The seventh chapter of the Lieh Tzu–a lesser-known source for Taoism than the Tao Te Ching–underwent a 1912 English translation by Anton Forke, who titled it Yang Chu’s Garden of Pleasure, and divided it into 19 short chapters. Some of the themes mirror Epicurean teachings to the point of being near-identical parallel doctrines. One example is in their joint rejection of fame and of traditional virtue as taught by other schools. The following passage reminds us of Polystratus’ indictment of blind pursuit of virtue without the study of nature.

CHAPTER V: FALSE VIRTUES

YANG CHU said: Po Yi was not without desire, for being too proud of his purity of mind, he was led to death by starvation. Chan-Chi was not passionless, for being too proud of his virtue he happened to reduce his family. Those who in pursuit of purity and virtue do good in a false way resemble these men.

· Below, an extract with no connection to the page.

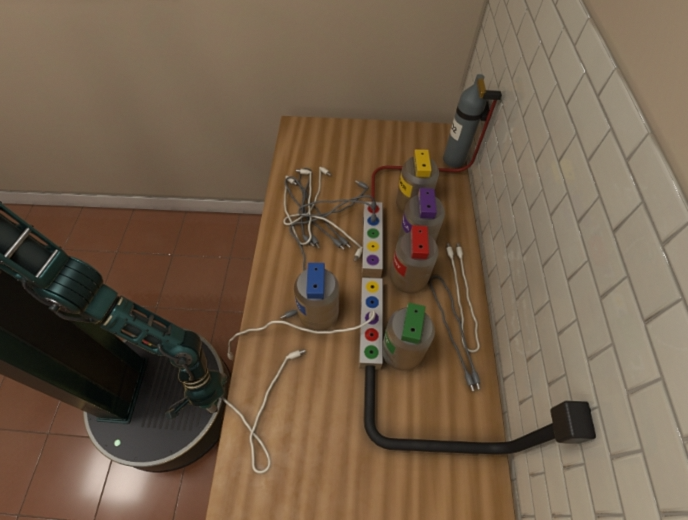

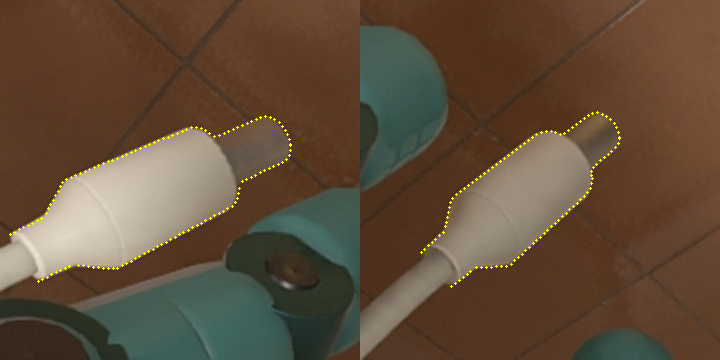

As did the ancient Cyrenaics, Yang Chu’s philosophizing took the body as the starting point. For instance, Yang Chu articulates a defense of non-violence as an ethical principle and a rejection of brute force, argued from the perspective of human nature (chapter 16): since humans lack fangs, claws, and other natural defenses, man therefore must live by his wisdom. We find here a Taoist-libertarian theory of non-aggression (whose political, societal, and practical repercussions are many) rooted in the study of nature. Although the body is at the root of Chu’s intellectual life, the end result still constitutes an embodied and practical wisdom and philosophy that goes well beyond merely entertaining the seductions of the senses, which is how hedonists are typically stereotyped.

We also find a passage somewhat reminiscent of Jesus’ Gospels when the philosopher is arguing that we must not treat the dead as we do the living, which was a common superstition of his day.

CHAPTER VII: DUTY TO THE LIVING AND THE DEAD

So we may give the feverish rest, satiety to the hungry, warmth to the cold, and assistance to the miserable; but for the dead, when we have rightly bewailed them, to what use is it to place pearls and jewels in their mouths, or to dress them in state robes, or offer animals in sacrifice, or to expose effigies of paper?

In another chapter, we find a clash between a so-called “virtuous” king and his two pleasure-seeking brothers, who tell him:

CHAPTER IX: THE HAPPY VOLUPTUARIES

It is very difficult to preserve life, and easy to come by one’s death. Yet who would think of awaiting death, which comes so easily, on account of the difficulty of preserving life? You value proper conduct and righteousness in order to excel before others, and you do violence to your feelings and nature in striving for glory. That to us appears to be worse than death.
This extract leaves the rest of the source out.